Nota: Filme exibido para os associados no dia 17/08/24
Sinopse: Undine trabalha em Berlim como historiadora e guia para o desenvolvimento da cidade. Mas sob a aparência de sua vida pacata esconde-se um velho mito: se o homem que Undine ama a trai, ela tem que matá-lo e voltar para a água de onde ela veio.
Christian Petzold é um cineasta interessado mais na transição entre o verossímil ao gênero fantástico e fazendo com que determinados mitos obtenham algum fundamento. No ótimo "Afire" (2023), o gênero fantástico vindo da literatura se funde com os dilemas e adversidades da realidade em que os protagonistas daquele filme se encontram e se criando ali um belo estudo sobre o comportamento humano perante até mesmo aos sentimentos, por vezes, quase nunca correspondidos. Em seu filme anterior, "Undine" (2024), o cineasta abre um leque de diversas possiblidades de uma relação amorosa que desencadeia diversas teorias sobre a real natureza da protagonista.
Na trama, Undine (Paula Beer) trabalha como historiadora e dá palestras sobre o desenvolvimento urbano de Berlim. Mas quando o homem que ela ama a deixa, o mito antigo lhe alcança. Porém, antes disso, ela conhece uma nova paixão, mas ao mesmo tempo não escapando de sua misteriosa natureza.
Mais do que um simples romance, Christian Petzold fala sobre a própria Alemanha em si, construída através de mitos, heróis, políticos e mudanças de governo ao longo dos séculos. No primeiro caso, por exemplo, esse é representado pela própria protagonista, cujo seu nome se baseia no famoso mito de Undine, a ninfa do amor que vive nas águas. Ela adquire forma humana quando se relaciona com um ser humano, mas uma vez que essa relação não dá certo ela o mata e logo em seguida volta para as águas.
Se a pessoa vai assistir esse filme sem as informações acima logo irá achar que a história poderá se enveredar para um filme de suspense ou até mesmo policial. Isso ocorre devido ao fato de os primeiros minutos a protagonista fazer uma declaração pesada para o seu ex e fazendo com que obtenha a nossa atenção para vermos até onde isso irá chegar.
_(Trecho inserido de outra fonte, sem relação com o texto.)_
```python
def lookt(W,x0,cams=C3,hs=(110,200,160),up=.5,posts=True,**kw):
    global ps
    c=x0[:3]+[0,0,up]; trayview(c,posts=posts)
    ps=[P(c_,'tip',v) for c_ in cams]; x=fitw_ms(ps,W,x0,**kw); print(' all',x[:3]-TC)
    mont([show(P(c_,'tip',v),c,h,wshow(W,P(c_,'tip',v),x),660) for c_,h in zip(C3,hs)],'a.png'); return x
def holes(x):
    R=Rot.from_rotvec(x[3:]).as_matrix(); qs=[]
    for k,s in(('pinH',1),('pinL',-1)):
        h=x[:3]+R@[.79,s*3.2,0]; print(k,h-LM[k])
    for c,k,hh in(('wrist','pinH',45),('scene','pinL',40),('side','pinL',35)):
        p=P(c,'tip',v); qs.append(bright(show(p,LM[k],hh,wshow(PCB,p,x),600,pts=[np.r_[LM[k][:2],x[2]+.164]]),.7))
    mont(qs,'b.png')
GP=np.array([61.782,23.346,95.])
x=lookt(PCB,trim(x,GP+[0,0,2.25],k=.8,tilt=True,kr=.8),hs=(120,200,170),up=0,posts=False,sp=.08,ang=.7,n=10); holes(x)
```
Porém, uma vez que ela conhece um novo amor o filme se envereda para um outro caminho.
Na medida em que essa relação avança Christian Petzold constrói um enredo que nos leva a crer que algo estranho está no ar e que a qualquer momento a história de amor possa virar uma grande tragédia. Tudo isso baseado na ação e reação dos seus personagens, onde os olhares falam mais por si do que meras palavras, principalmente em uma cena importante que ocorre em uma ponte e se tornando uma das partes mais importantes da obra. É aí então que o realizador nos coloca em dúvida sobre o que estamos assistindo.
O filme nos deixa em dúvida se estamos testemunhando algo que realmente aconteceu ou se não passa de algum sonho febril de alguns dos personagens. Essa teoria se fortalece ainda mais quando o real se torna secundário e fazendo com que o mito alemão ganhe corpo dentro da história e ganhando assim novas camadas. Se o cruzamento entre fantasia e realidade se torna eficaz isso não se deve somente ao seu realizador, como também aos interpretes Paula Beer e Franz Rogowski que dão ao máximo de si em quase todas as cenas.
O ato final, enfim, fecha um círculo e se alinhando com perfeição com relação ao mito, mesmo se passando em tempos contemporâneos da Alemanha. Ao meu ver, o realizador quer nos dizer que as cidades sempre irão obter a sua metamorfose, mas as velhas histórias sempre estarão lá para se reerguer das águas e nos dizer para jamais subestimarmos determinadas velhas crenças, mesmo quando elas se tornam cada vez mais infundadas hoje em dia. "Undine" é mais um belo trabalho de Christian Petzold, onde o realismo se torna um mero detalhe e a força de um mito se torna a força matriz dentro do filme.